His pro MMA debut in Bellator at age 20 seemed like a formality. But against Zach Freeman (9-3) he got too hungry for the knockout, lurched too far forward, and found himself in a guillotine choke. The best-laid plans went astray in just 24 seconds.

He seemed to put his woes behind him with four straight victories—all by highlight-reel knockouts. But just when the hype train seemed poised to pull out of stagnation station he dropped two in a row, both by knockout after Pico again appeared to get too eager for the highlight reel. But then three more stoppage wins followed.

You get the idea. It's been a whiplash of a career thus far for Pico. Now, at age 24, he's on the main card against Aiden Lee (9-4) next week at Bellator 260. Lee is a bit of an unknown, a bit of apparent cannon fodder on which Pico can continue to rebuild his record. 

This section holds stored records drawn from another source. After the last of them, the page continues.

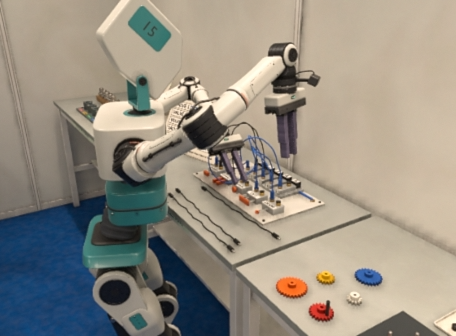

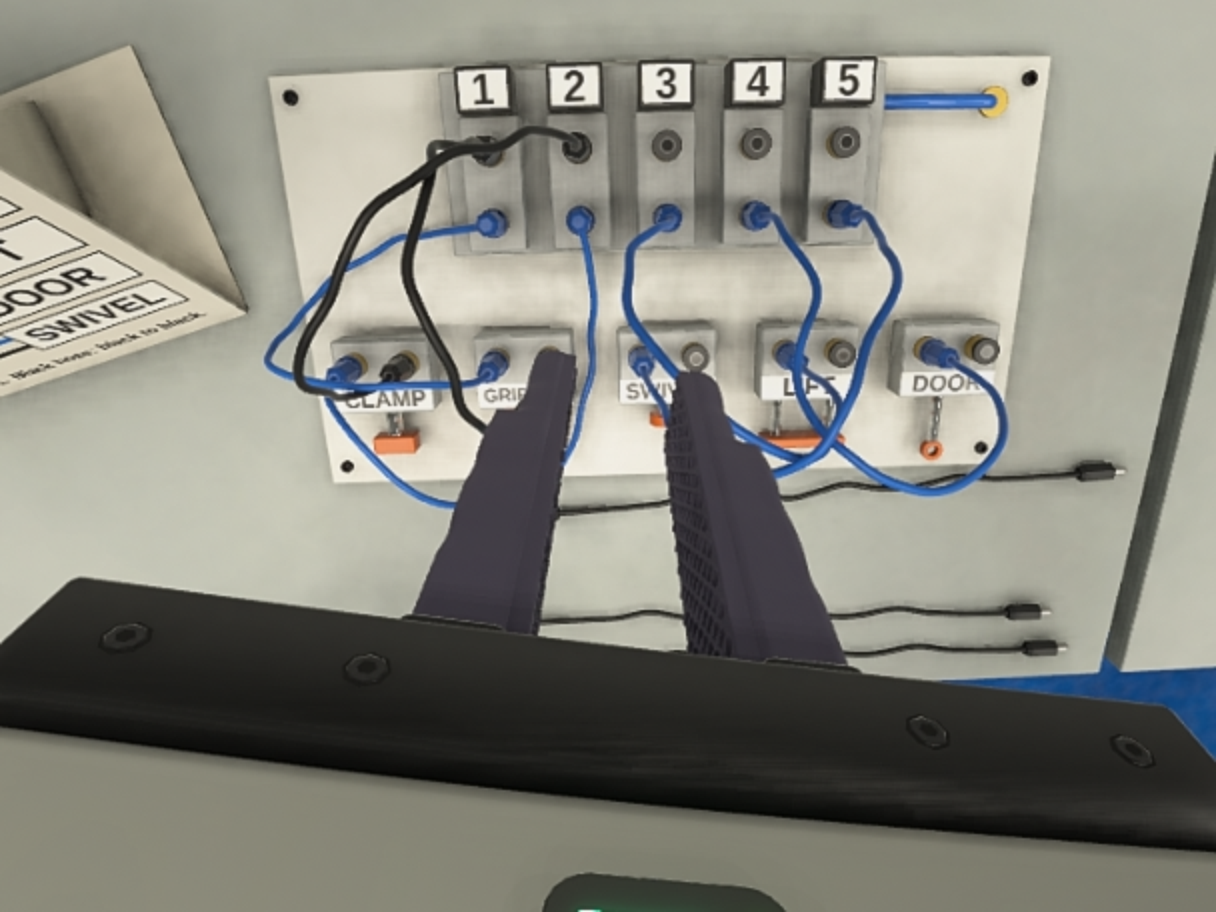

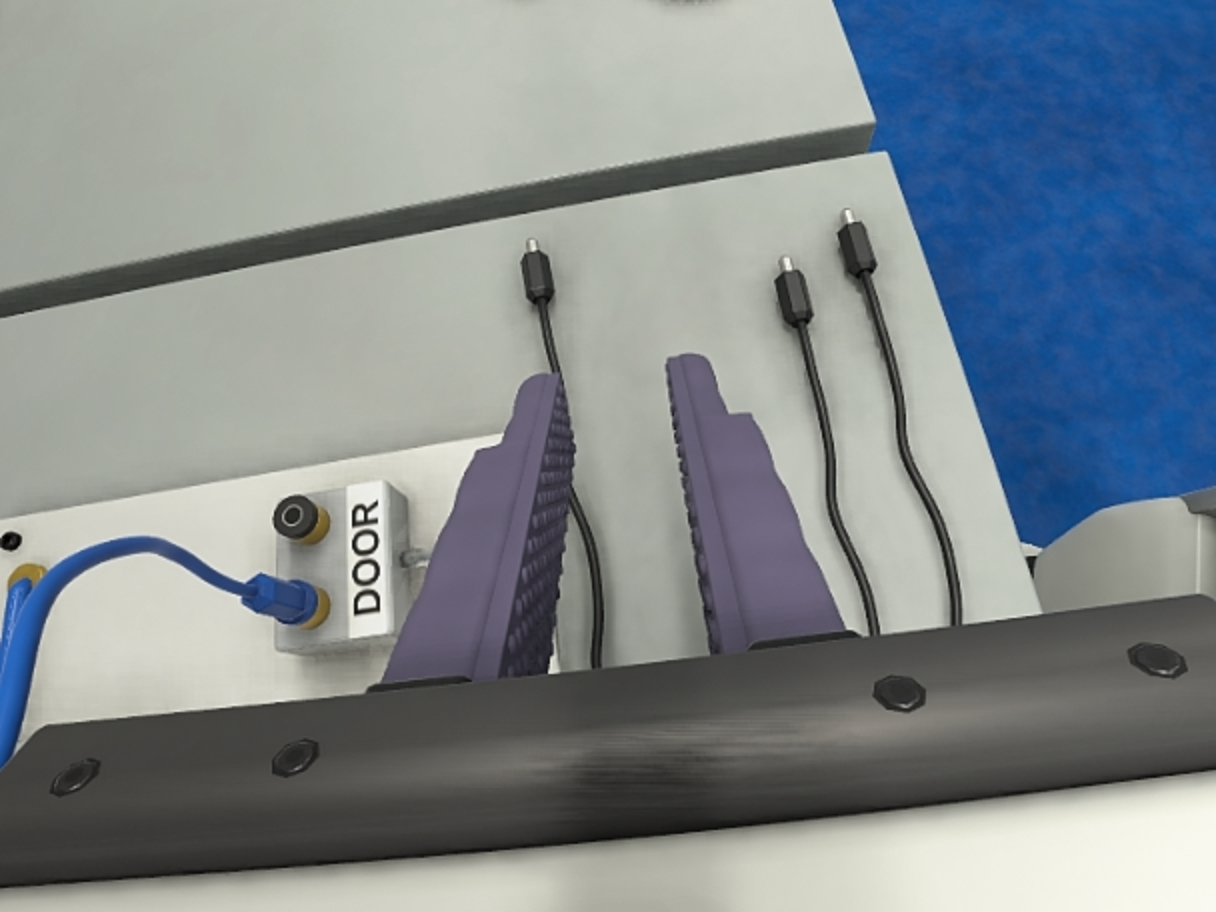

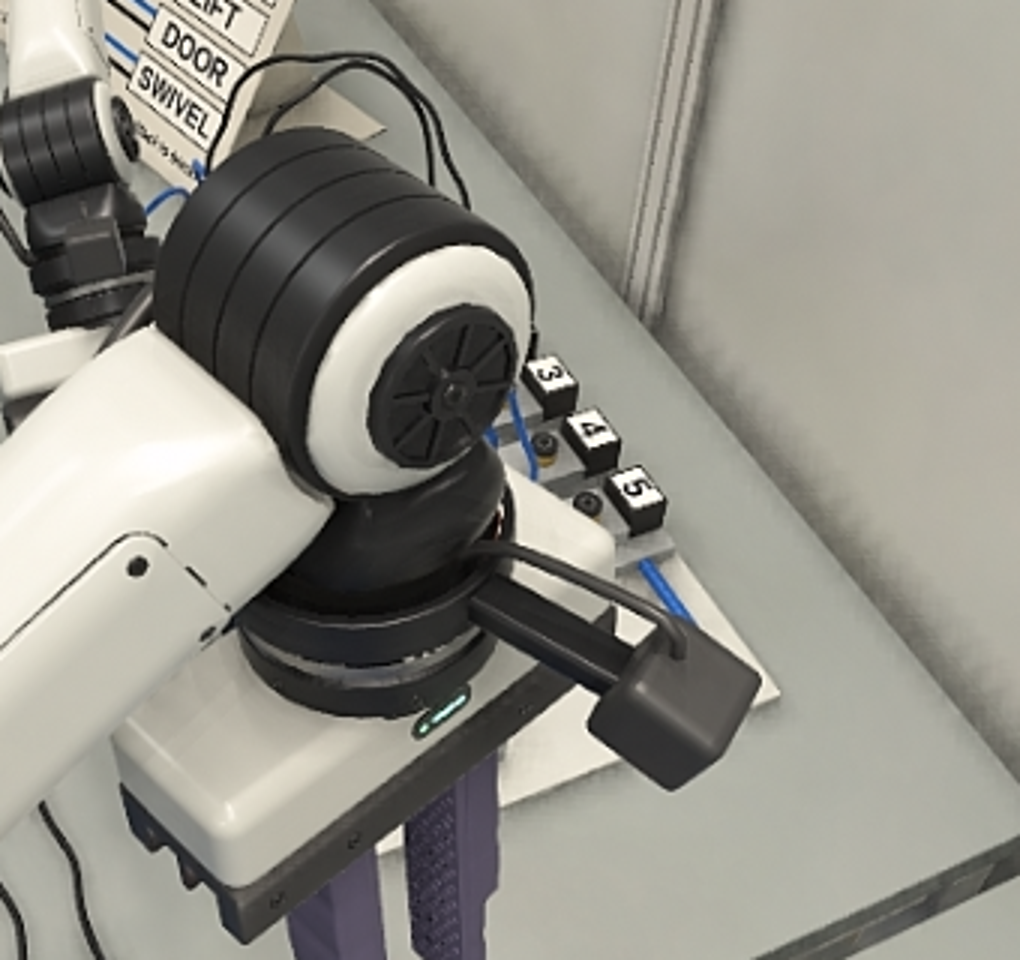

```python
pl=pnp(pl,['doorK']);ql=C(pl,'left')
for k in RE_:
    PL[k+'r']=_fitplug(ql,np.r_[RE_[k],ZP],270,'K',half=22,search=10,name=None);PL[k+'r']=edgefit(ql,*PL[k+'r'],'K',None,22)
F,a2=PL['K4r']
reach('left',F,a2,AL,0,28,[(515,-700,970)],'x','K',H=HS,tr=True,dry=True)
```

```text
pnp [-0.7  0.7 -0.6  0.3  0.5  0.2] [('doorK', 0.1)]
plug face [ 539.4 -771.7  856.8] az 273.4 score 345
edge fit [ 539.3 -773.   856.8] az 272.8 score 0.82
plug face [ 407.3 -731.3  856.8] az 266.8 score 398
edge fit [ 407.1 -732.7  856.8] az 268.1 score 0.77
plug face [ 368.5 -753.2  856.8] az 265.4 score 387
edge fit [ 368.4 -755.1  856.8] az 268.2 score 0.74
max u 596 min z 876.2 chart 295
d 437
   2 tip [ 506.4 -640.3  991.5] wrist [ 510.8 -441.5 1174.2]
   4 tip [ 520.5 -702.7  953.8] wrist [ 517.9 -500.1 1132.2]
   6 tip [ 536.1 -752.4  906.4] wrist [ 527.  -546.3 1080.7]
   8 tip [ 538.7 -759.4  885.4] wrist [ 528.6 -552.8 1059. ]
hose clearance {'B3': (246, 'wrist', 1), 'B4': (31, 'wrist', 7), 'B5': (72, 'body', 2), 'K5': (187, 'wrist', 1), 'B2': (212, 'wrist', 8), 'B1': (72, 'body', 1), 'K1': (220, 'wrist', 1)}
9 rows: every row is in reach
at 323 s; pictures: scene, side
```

Eventually that will need to change, though. The seven guys Pico has beaten sport a combined record of 78-41. That's not very good. 

Bellator is right to bring Pico along slowly, even keeping him out of the promotion's ongoing featherweight grand prix. Still, they have to hope he eventually gets the hype train back on track. Lee would be another step in the right direction.


Stone Cold Lead Pipe Lock of the Week

Record to date: 10-3 

Let the circus come to town, and give me Mayweather to finish Logan Paul this weekend. Oh, wait, no winner can be declared? Great.

I'm being told there's a UFC event this weekend, UFC Fight Night 189 in Las Vegas. Not the most sparkling of affairs, with heavyweight main eventers Jairzinho Rozenstruik (11-2) and Augusto Sakai (15-2-1) both coming off losses and would likely remain out of the title picture even with a win.

But undercarder Makwan Amirkhani could be a good pick. He's struggled against top competition, but Kamuela Kirk (11-4) is not top competition, and he'll be making his UFC debut on short notice this Saturday. Amirkhani's a -230 favorite to handle the newcomer, per DraftKings. Lock it in.